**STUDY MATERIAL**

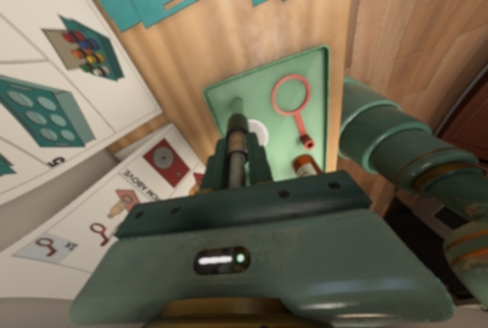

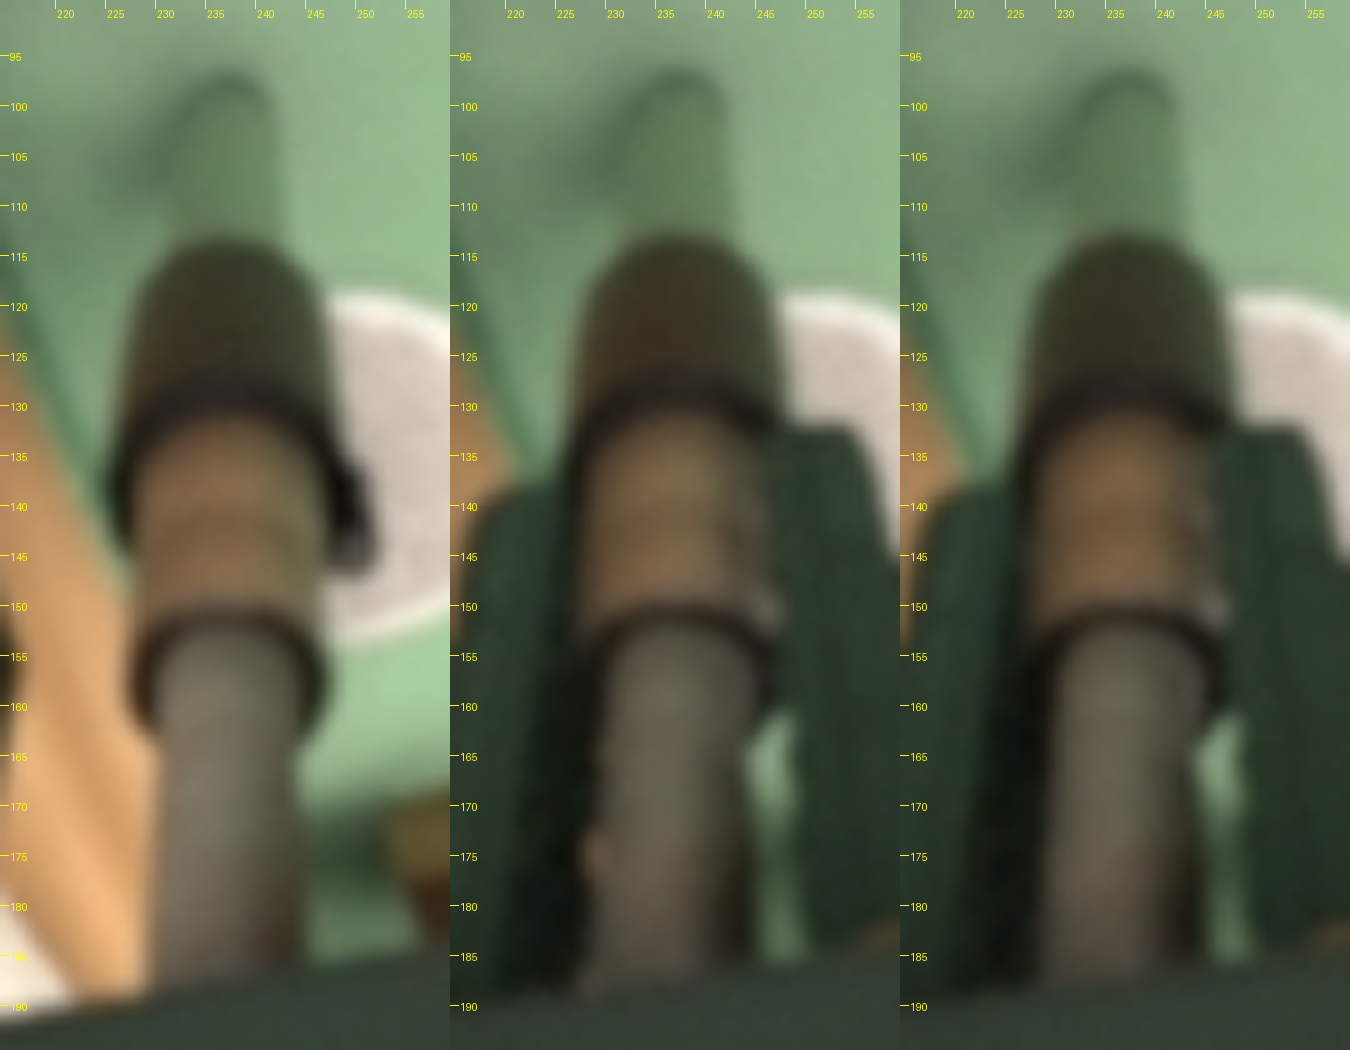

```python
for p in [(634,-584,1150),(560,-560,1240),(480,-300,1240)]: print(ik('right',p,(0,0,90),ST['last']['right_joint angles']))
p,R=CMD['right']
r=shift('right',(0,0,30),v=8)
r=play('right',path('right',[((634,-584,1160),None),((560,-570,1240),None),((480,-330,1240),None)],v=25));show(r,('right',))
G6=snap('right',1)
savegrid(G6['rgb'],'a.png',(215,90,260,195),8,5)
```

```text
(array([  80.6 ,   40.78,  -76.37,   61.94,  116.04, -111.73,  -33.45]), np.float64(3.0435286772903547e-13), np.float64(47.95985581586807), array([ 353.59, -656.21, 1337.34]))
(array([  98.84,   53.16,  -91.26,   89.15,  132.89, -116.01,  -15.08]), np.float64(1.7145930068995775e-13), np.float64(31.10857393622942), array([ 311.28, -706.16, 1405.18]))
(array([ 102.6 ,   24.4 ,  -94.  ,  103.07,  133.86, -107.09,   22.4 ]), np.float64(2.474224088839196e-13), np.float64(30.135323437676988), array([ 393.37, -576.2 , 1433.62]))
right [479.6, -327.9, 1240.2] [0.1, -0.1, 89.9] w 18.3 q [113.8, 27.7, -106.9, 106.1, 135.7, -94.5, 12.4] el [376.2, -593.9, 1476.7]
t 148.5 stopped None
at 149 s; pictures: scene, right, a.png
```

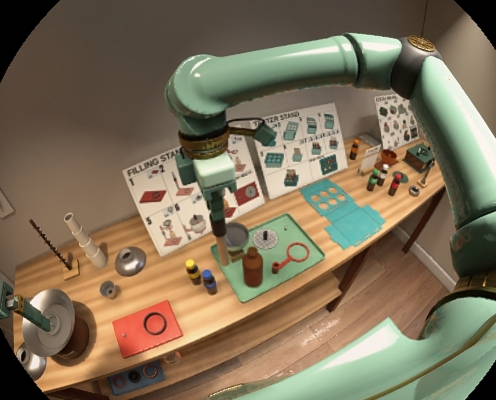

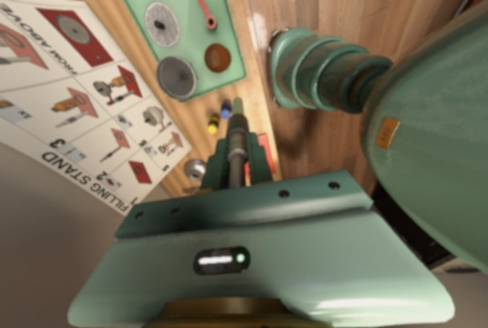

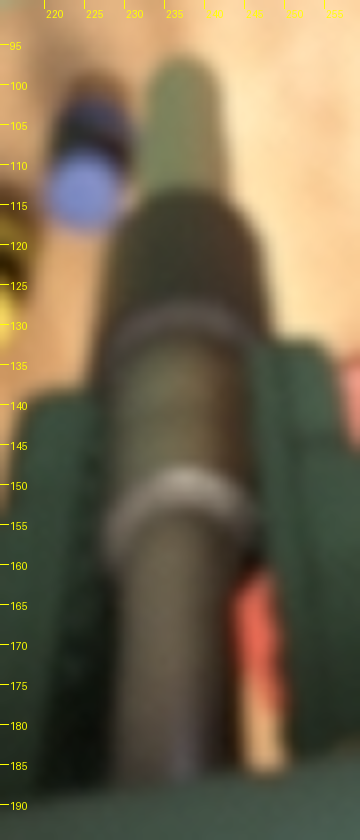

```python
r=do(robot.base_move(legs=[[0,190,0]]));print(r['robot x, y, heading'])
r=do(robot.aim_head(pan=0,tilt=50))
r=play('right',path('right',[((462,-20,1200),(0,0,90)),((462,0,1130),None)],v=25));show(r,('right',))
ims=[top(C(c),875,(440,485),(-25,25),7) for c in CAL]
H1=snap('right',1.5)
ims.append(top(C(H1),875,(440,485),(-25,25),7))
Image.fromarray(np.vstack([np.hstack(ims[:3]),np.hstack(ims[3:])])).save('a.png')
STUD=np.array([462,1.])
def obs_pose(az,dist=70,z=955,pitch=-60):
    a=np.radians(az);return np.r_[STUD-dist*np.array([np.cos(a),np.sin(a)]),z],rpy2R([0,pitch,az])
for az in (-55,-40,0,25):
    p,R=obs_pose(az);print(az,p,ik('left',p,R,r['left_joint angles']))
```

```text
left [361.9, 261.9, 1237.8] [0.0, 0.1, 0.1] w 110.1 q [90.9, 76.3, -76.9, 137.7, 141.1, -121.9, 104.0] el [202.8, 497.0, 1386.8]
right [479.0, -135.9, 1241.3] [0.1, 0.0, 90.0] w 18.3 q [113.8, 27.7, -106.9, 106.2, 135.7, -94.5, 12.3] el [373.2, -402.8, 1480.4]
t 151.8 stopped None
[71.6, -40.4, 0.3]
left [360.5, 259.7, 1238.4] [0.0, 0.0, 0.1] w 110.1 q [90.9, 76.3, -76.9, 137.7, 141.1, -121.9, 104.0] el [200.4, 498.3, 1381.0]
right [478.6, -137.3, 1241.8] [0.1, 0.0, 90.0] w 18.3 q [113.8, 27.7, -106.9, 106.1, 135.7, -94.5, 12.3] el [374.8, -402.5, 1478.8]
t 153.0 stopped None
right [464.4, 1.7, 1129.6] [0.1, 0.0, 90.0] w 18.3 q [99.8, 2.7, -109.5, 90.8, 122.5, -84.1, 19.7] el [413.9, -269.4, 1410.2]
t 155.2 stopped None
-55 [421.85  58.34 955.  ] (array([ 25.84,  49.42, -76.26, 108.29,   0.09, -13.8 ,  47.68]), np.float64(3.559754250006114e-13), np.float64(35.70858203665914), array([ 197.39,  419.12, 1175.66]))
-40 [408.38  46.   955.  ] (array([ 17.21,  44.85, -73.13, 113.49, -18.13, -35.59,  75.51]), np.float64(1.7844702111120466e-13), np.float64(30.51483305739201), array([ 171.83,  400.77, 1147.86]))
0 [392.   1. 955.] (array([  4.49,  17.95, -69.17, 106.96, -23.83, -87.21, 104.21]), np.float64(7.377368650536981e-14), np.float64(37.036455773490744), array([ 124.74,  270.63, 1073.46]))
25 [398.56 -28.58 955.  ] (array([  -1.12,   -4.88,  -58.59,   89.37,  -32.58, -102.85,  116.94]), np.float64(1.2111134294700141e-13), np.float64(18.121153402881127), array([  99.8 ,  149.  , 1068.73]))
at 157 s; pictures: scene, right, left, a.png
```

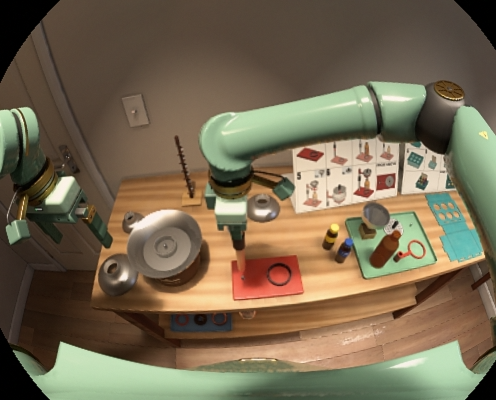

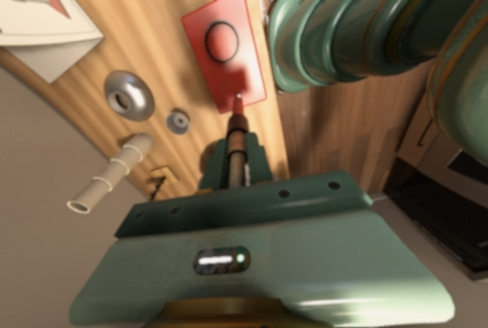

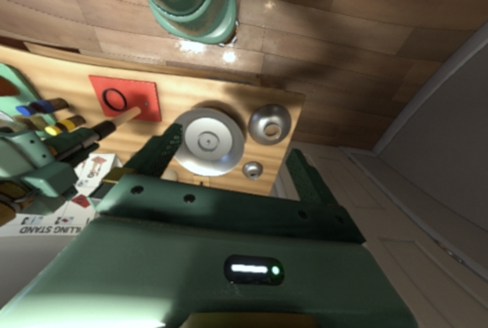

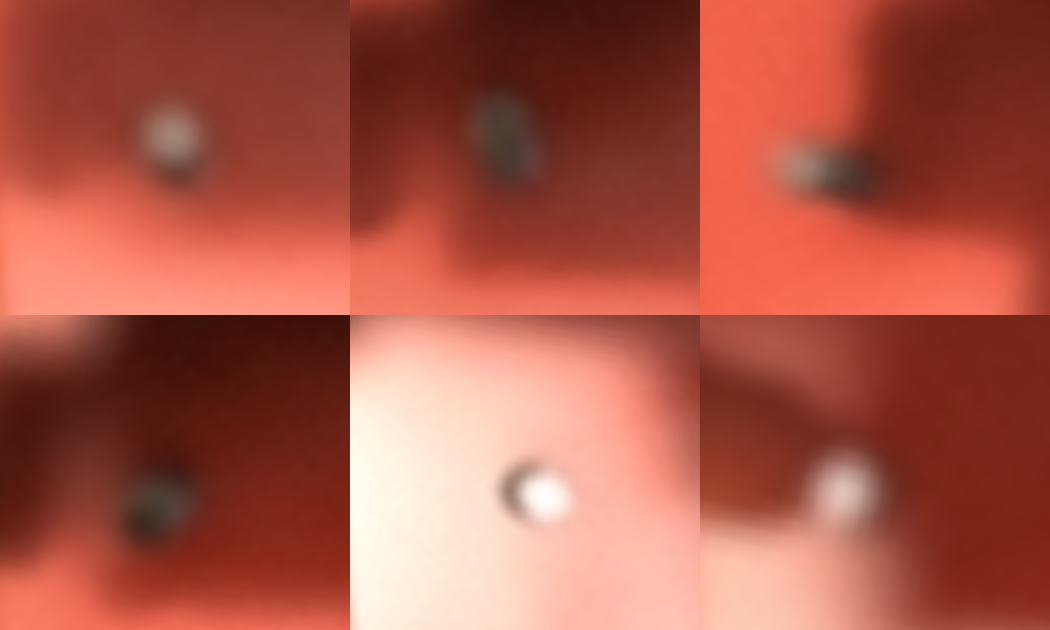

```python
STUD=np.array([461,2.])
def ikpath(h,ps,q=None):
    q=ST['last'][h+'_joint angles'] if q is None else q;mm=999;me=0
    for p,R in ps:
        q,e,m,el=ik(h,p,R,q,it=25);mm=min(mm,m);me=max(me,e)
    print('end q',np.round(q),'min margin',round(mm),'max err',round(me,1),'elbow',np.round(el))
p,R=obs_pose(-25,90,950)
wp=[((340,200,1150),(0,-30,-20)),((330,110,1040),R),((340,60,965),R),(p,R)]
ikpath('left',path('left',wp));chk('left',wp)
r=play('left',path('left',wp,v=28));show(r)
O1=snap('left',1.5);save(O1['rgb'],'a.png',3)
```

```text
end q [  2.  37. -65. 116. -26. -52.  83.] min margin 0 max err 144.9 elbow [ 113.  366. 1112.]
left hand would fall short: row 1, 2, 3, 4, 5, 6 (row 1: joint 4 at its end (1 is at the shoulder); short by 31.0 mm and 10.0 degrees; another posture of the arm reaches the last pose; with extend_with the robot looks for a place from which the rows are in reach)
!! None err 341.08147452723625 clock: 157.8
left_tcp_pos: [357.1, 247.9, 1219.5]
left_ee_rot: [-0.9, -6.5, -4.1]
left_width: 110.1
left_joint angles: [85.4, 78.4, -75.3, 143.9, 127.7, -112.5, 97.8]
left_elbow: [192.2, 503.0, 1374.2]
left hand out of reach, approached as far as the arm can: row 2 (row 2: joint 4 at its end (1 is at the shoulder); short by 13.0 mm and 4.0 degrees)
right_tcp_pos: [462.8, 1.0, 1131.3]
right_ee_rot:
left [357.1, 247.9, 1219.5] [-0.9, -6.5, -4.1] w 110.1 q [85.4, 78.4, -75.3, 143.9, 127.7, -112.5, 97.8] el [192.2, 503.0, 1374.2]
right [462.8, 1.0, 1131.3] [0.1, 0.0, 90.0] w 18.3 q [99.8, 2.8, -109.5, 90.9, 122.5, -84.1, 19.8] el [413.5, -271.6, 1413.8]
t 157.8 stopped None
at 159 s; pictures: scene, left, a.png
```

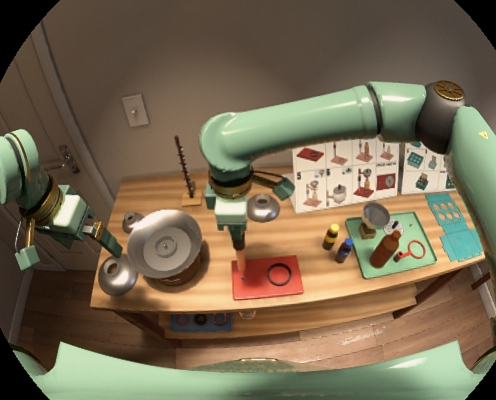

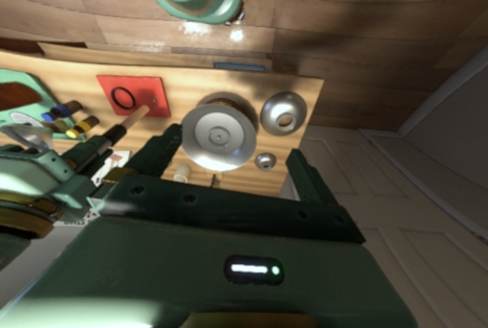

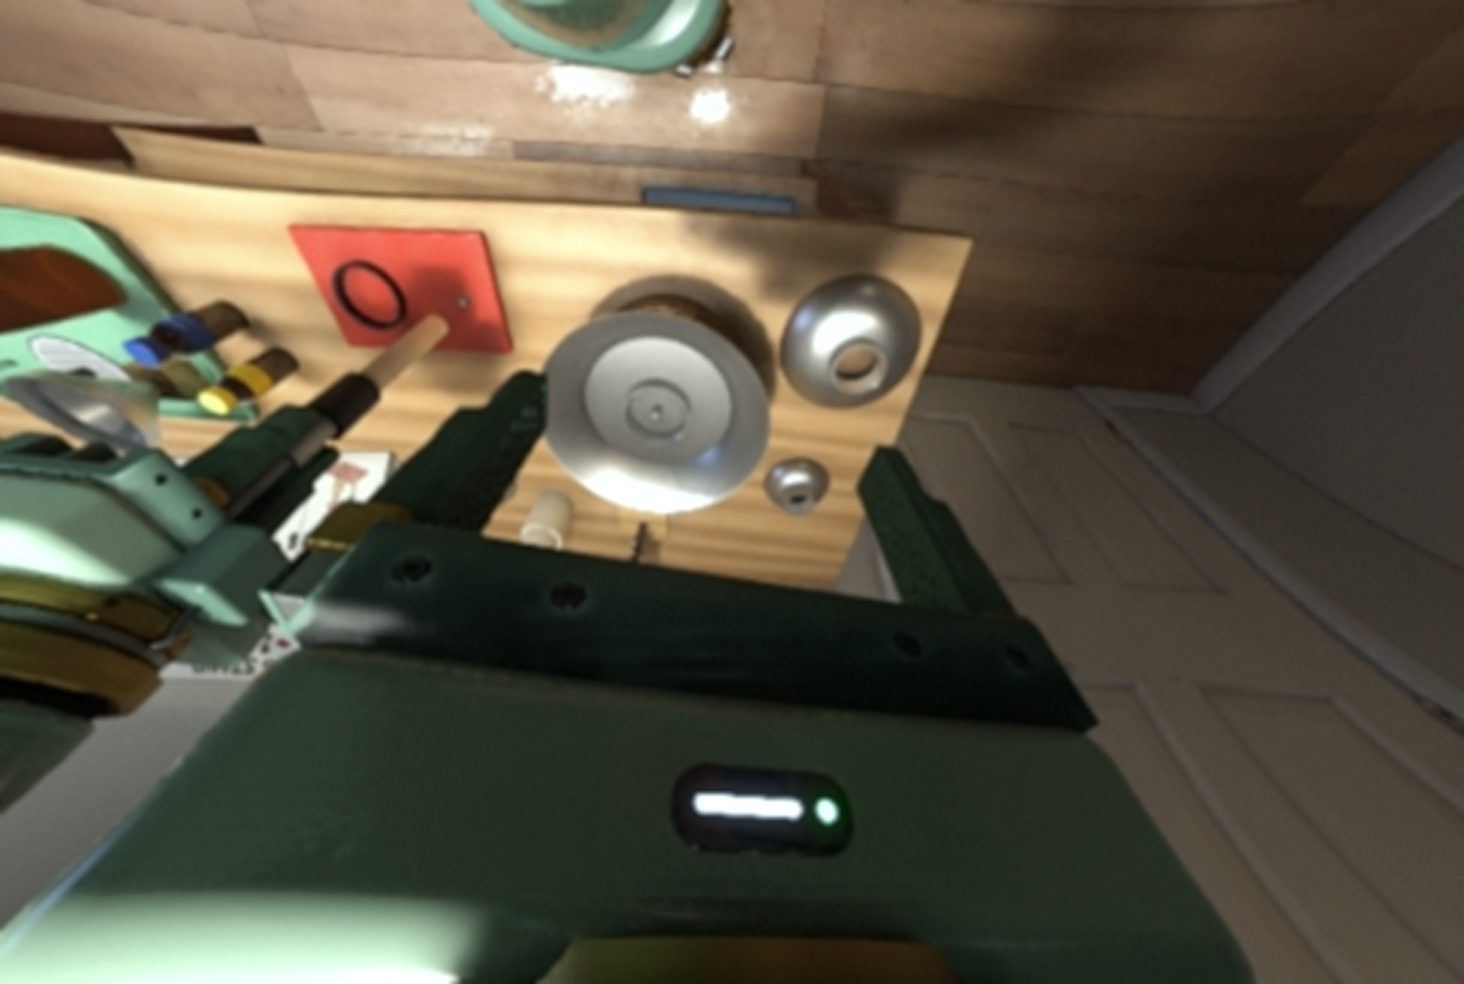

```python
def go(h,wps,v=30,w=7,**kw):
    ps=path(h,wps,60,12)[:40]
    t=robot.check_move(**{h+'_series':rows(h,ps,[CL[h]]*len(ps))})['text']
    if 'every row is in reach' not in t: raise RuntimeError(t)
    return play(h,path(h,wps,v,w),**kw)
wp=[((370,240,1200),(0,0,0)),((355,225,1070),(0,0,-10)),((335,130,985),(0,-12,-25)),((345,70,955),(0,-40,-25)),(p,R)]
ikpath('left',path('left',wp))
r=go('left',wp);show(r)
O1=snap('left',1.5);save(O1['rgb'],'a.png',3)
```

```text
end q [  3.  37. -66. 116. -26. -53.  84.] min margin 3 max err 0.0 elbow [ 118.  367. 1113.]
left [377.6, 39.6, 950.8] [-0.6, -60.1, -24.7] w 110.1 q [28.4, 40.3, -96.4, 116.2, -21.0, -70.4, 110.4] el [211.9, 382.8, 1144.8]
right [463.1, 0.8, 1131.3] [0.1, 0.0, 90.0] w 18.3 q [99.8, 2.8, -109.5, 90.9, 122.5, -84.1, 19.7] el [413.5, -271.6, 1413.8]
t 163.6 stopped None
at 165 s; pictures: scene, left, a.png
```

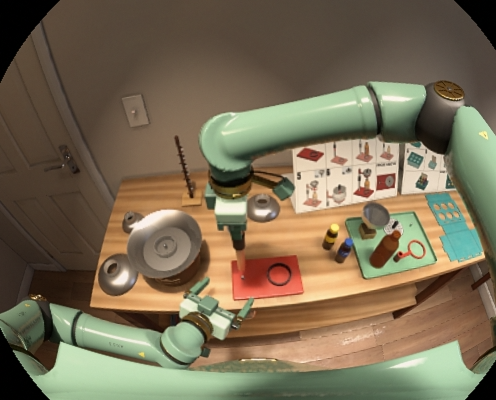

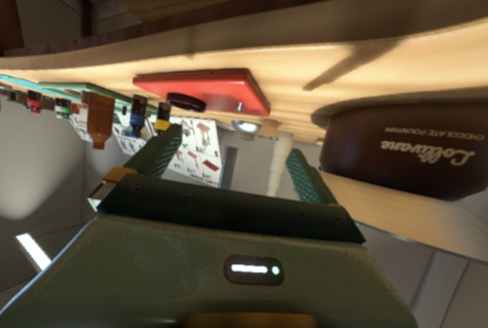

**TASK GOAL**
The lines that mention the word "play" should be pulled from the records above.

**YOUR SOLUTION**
r=play('right',path('right',[((634,-584,1160),None),((560,-570,1240),None),((480,-330,1240),None)],v=25));show(r,('right',))
r=play('right',path('right',[((462,-20,1200),(0,0,90)),((462,0,1130),None)],v=25));show(r,('right',))
r=play('left',path('left',wp,v=28));show(r)
    return play(h,path(h,wps,v,w),**kw)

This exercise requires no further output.